10.  Fig. 6a and 6c: By BLI there is a pronounced decrease in tumor growth rates in the 12 mg/kg IP-DNQ group compared to the vehicle and yet these mice died in average by days 90-95 according to the KM survival plot. The authors should include BLI images for IP-DNQ groups at days 0-7 and 90-95. Otherwise, the data in Fig. 6a is misleading.

11.  Fig. 6A: authors need to include a day 0 and 7 BLI images for each treatment group to determine what the size of the tumors were before treatment started.

12.  For the in vivo studies, the authors should add treatment data with the most promising NQ01 inhibitor currently available to clearly show that IP-DNQ has a therapeutic advantage over the most potent current inhibitor or at least comparisons to beta-lap and DNQ in NSG mice.

13.  The in vivo data is lacking toxicity studies. There is no data on the in liver and kidney function studies and body weights OVER TIME. According to the survival graphs mice were treated 5 times every other day and then maintained for up to 90-95 days (in the 12 mg/kg IP-DNQ group). There should be toxicity data at different time points in this 90 day period.

14.  Discussion on fig 1: “IP-DNQ could achieve efficacious potency using lower dose compared with β-lap in NQO1+-overexpressing MCF breast and A549 NSCL cancers (Fig. 1A, B, E, F).” Where is the data on Beta-lap and DNQ?

15.  In Supplemental table 2 the authors describe the effects of the compounds used as “moderate”, “severe” or “less”. The use of this words is not quantitative. Please use a clinical scale method to score the severity of tachypnea and jumping and hunched backs in these mice.

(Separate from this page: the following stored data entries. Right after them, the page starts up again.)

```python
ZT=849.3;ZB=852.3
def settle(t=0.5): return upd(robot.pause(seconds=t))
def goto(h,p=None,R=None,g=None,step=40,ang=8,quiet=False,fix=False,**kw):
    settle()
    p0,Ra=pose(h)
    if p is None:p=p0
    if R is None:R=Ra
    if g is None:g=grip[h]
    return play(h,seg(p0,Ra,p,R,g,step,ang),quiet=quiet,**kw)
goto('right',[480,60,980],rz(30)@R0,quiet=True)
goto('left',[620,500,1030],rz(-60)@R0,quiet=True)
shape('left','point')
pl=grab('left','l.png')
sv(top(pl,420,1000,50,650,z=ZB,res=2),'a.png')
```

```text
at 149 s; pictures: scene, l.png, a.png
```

16.  Line 507: “In summary, our study provides strong preclinical evidence that IP-DNQ is a novel 507 and potent NQO1-dependent antitumor drug to induce multiple cell death pathways such 508 as apoptosis and necrosis. In addition, it possesses greater anti-tumor efficacy and best 509 biosafety profiles compared with any other NQO1 bioactivatable drugs that we tested be-510 fore. We believe that IP-DNQ can be used in clinical trials to benefit those patients with 511 NQO1-positive tumors and become a promising targeted therapeutic drug in oncology 512 field.” I do not think that given the data provide the authors can make these strong conclusions. The study is limited by the use of only one in vitro and in vivo model and to make this broad conclusions, more data is necessary. Please tone down the conclusions since they only apply to the A549 model (according to current data).

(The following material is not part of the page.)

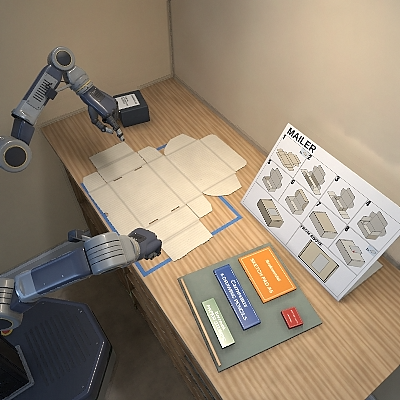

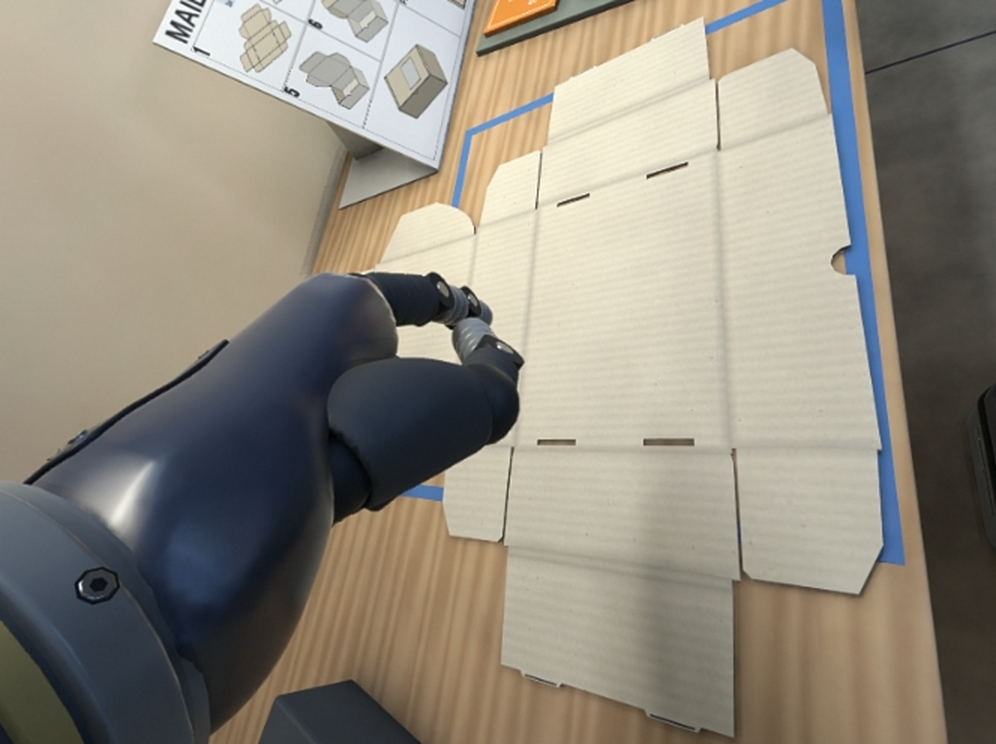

17.  The discussion needs to be re-written completely. As of right now, this section only reiterates what was shown in the results section. There is no actual discussion of how IP-DNQ may behave clinically, study limitations, clinical expectations of this drug, and how IP-DNQ fits in the lung cancer field. The discussion section is not a reiteration of the results but a section to interpret and explain unexpected results and relate to what others have done in the field. 

 

Minor points:

1.     The authors should state in the figure legends the number of replicates for each treatment group used in each experiment. The size of some figures (e.g. fig. 5) is very small and need to be reformatted.

2.     Line 501: “methemoglobin was measured following a previous published method [40], 501 and we could see the IP-DNQ produced minimal methemoglobin (-2.5%) compared with 502 DNQ, which treatment in DNQ mice caused severe methemoglobin symptoms (2.9%).” Please include these data in the manuscript.

3.     Fig.1: change the labels on the treatment groups. “No addition” sounds like nothing was added but if I understand correctly, these treatment groups was treated with IP-DNQ.

4.     Correct grammatical errors and typos

5.     Line 464: “the side effects were significant” List what the side effects were.